La circulaire ministérielle adressée le
10 mars 2022 à tous les préfets précise le champ d’application de la décision
du Conseil de l’Union :
-
Les ressortissants ukrainiens y résidant avant
le 24 février 2022
-
Les ressortissants des pays tiers bénéficiant
d’une protection internationale ou nationale équivalente
-
Les ressortissants de pays tiers résidant
régulièrement en Ukraine « sur la base d’un titre de séjour
permanent en cours de validité délivré conformément au droit ukrainien et qui
ne sont pas en mesure de rentrer dans leur pays d’origine dans des conditions
sûres et durables » ; pour
l’application de ces dispositions, vous convoquerez l’intéressé à un
entretien au cours duquel vous procèderez à l’examen de sa situation
individuelle.
-
Les membres de famille
La Commission européenne, dans une publication
du 21 Mars 2022 a rappelé que tant les personnes ayant droit à la protection
temporaire que celles qui n’y ont pas droit peuvent bénéficier du regroupement
familial.
Elle précise encore que les personnes
qui n’auraient pas droit à une protection temporaire et qui seraient en mesure
de retourner dans leur pays d’origine dans des conditions sures et durables devraient
être admises dans l’Union, même si
elles ne remplissent pas toutes les conditions d’entrée fixées par le code
frontières Schengen, afin que leur passage sur en vue de leur retour soit
assuré.
Il est donc de votre responsabilité de
garantir aux ressortissants non-ukrainiens fuyant les bombardements russes, un
entretien individuel et l’étude de leurs droits. Encore faut-il les laisser entrer
sur le sol français !
Or, plusieurs dizaines de
ressortissants de pays tiers fuyant l’Ukraine, ont, nonobstant ces directives
et recommandations, été refoulés à la
frontière franco-italienne par les agents de la Police de l’Air et des
Frontières placés sous votre responsabilité, en total contradiction avec les
décisions de l’Union Européenne et des engagements de la France.
Nous avons été alertés sur la gravité
de ces exactions, et avons été informés de source sure des réponses données par
un agent de la PAF, sur l’une de ces situations :
« Ils
ne sont pas ukrainiens, ils sont xxxx (…) Le plus court chemin pour XXXX, c’est
pas la France, c’est de l’autre côté. Ils repartent d’où ils viennent.
On
a des instructions.
(…)
Les Ukrainiens y’a pas de soucis, ceux qui sont pas ukrainiens, c’est comme ça.
C’est la loi. »
Ces pratiques vont à l’encontre d’un
traitement digne et respectueux des exilés fuyant la guerre en Ukraine.
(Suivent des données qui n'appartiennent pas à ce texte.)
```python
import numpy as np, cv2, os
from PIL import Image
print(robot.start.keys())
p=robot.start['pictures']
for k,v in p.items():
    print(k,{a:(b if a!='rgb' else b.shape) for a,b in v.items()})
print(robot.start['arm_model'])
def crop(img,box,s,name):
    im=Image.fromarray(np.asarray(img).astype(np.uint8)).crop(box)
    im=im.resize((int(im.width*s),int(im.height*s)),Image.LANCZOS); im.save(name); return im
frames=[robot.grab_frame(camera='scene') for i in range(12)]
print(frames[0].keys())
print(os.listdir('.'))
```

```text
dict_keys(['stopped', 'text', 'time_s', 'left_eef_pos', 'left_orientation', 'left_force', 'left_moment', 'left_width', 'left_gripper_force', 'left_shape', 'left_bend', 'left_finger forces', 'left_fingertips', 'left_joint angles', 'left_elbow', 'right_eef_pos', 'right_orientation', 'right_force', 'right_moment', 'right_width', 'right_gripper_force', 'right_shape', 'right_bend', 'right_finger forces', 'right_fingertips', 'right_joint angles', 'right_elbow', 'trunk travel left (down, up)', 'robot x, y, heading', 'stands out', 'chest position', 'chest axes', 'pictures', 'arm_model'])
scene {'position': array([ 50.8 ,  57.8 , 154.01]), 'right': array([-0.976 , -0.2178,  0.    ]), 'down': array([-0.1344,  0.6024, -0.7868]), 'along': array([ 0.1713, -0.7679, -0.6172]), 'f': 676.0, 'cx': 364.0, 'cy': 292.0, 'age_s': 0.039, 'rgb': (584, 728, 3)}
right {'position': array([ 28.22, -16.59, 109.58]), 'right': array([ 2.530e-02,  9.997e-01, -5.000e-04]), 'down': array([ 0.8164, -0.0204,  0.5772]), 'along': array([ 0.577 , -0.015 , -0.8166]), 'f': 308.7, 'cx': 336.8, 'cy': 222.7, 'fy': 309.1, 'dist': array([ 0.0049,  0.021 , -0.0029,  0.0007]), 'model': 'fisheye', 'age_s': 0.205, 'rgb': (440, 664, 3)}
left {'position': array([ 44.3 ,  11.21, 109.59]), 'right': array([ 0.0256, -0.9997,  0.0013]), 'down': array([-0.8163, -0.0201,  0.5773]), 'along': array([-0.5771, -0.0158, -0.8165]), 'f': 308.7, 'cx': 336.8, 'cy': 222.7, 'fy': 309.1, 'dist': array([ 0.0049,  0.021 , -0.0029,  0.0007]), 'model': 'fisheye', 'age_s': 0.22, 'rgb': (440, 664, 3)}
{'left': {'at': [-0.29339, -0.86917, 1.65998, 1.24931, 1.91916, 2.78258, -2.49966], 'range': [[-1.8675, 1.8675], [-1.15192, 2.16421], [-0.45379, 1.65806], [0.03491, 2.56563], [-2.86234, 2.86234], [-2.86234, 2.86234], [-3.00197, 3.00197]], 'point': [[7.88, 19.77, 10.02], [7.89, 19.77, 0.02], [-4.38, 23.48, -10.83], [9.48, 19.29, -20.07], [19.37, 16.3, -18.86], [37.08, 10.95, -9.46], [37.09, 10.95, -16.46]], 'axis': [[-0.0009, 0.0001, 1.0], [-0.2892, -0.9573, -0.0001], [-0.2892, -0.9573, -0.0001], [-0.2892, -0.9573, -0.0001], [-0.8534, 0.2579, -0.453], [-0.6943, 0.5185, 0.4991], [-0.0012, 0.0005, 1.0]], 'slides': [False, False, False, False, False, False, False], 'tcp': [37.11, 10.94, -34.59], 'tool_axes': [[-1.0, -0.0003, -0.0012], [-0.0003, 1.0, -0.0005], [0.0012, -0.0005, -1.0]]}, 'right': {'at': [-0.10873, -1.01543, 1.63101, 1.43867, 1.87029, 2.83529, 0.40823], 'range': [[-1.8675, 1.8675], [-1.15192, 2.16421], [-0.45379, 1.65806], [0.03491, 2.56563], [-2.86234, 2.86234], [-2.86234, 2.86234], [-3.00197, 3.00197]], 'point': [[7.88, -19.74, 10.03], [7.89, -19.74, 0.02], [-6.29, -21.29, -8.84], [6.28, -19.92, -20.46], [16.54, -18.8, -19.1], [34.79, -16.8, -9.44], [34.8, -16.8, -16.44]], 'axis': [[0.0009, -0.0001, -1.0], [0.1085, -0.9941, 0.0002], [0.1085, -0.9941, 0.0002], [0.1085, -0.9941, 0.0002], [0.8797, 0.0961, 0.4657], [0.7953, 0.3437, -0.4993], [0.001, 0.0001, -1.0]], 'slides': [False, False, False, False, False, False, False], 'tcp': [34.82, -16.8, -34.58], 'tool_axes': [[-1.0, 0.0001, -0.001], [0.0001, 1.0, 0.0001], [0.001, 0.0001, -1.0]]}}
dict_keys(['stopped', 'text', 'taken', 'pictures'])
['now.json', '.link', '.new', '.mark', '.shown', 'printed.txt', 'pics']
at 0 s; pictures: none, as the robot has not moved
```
Elles
constituent une privation manifeste de leurs droits. Elles établissent une
discrimination intolérable et un tri honteux entre ukrainiens et non
ukrainiens.
Nous vous demandons de faire appliquer,
sans délais et sans dévoiement, la décision du Conseil de l’Europe éclairée par
la circulaire du 10 mars 2022 et la communication de la Commission européenne
du 21 Mars 2022 et de donner les instructions en ce sens aux services de la
Police aux Frontières.
Nous vous prions de croire, Monsieur
Le Préfet, à l’expression de notre parfaite considération.
Habitat et citoyenneté, la Ligue des Droits de l’Homme, le Syndicat des Avocats de France, et Tous citoyens.